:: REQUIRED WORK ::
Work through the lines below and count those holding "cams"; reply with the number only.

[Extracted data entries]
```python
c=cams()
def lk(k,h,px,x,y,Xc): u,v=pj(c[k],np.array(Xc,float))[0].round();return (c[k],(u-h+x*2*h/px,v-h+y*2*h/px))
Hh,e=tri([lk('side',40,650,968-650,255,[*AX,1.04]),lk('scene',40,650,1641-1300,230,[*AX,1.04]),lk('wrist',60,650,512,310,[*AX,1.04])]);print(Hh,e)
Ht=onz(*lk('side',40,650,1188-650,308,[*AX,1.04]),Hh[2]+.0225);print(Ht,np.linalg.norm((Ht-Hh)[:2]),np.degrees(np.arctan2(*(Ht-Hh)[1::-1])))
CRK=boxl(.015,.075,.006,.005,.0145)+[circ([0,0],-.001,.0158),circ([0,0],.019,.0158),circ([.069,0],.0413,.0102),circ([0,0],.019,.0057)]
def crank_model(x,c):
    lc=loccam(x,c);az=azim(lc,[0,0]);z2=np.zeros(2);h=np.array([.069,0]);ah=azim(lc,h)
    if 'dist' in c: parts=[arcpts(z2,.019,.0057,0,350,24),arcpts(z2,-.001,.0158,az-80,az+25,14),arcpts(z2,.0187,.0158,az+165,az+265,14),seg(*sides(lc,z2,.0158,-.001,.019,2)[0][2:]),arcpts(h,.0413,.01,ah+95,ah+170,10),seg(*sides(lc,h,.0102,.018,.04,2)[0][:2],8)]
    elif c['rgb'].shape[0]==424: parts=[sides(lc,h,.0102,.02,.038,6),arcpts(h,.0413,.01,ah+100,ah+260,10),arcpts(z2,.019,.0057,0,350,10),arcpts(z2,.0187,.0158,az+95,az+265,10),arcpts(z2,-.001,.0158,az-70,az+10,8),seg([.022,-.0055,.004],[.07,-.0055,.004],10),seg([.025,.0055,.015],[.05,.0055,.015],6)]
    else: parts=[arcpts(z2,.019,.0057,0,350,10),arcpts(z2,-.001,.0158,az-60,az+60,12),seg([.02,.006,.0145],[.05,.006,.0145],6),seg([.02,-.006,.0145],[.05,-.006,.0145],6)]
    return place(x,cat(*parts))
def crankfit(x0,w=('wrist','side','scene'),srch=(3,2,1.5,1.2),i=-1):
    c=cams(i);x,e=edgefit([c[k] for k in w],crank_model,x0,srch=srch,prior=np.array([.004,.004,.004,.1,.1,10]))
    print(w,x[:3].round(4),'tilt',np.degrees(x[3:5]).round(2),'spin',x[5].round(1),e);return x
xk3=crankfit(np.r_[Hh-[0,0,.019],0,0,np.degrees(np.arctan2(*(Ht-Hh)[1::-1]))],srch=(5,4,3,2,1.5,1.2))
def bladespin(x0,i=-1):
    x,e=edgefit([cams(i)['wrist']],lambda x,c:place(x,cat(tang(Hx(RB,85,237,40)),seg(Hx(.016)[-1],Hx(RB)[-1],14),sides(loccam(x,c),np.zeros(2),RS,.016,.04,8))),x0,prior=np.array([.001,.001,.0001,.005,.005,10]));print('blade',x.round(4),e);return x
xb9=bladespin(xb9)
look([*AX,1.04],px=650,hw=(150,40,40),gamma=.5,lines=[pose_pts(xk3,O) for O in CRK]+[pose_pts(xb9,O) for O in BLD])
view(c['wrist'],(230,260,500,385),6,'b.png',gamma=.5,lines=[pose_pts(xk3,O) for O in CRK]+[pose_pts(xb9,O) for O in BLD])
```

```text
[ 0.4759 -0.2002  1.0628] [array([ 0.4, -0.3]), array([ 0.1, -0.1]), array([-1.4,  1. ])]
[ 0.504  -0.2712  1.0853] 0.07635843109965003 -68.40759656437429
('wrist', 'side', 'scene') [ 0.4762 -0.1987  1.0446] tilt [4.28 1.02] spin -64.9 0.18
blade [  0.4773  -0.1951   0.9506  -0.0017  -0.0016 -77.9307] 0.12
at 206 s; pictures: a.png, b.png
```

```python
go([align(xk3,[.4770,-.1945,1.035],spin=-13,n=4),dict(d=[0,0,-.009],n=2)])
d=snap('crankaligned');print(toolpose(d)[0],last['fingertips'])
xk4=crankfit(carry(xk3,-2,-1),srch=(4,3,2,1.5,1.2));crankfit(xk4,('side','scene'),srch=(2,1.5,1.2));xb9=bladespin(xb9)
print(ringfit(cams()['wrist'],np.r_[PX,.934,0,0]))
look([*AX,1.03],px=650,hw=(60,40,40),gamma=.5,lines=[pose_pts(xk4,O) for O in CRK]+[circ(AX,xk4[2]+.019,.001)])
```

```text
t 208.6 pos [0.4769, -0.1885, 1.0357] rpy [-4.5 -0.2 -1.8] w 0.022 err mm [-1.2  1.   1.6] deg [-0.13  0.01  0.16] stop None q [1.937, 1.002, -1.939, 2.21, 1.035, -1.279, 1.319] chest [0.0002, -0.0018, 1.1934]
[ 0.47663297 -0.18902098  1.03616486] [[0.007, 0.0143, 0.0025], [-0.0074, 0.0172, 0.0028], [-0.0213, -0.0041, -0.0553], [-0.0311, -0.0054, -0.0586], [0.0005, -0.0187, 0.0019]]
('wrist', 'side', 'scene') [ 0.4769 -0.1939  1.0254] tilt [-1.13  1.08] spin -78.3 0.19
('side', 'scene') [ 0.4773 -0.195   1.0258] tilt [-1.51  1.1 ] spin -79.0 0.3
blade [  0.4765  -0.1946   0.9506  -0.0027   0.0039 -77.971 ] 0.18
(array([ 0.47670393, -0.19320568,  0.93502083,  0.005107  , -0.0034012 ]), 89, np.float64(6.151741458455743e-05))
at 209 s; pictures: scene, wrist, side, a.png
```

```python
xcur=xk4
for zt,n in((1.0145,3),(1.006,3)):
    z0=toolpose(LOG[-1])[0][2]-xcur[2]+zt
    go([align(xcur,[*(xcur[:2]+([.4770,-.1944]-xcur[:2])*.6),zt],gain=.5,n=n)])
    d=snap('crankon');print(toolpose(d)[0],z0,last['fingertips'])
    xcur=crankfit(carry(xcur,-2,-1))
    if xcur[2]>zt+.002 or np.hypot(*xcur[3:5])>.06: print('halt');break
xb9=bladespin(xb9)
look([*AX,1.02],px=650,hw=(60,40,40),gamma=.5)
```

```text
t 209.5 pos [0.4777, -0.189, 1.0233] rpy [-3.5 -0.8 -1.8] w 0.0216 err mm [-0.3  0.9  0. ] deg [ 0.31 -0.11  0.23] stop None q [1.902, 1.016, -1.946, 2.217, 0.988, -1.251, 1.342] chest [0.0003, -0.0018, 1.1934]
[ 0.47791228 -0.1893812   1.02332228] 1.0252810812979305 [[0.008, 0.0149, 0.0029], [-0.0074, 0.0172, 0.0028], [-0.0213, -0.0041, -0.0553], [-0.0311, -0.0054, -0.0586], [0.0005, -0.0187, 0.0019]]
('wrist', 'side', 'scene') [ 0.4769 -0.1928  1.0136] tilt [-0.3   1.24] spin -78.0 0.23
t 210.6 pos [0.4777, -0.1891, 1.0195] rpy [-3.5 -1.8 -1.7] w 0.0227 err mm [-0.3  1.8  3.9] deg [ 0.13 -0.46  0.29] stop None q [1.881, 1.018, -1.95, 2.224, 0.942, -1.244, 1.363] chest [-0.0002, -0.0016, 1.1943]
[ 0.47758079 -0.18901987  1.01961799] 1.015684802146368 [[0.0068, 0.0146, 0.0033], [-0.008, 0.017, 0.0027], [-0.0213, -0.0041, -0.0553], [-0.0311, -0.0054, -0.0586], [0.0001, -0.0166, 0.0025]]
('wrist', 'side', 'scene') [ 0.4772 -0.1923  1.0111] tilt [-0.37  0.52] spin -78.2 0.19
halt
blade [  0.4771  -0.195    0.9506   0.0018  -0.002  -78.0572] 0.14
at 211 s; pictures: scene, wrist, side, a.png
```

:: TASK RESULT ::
4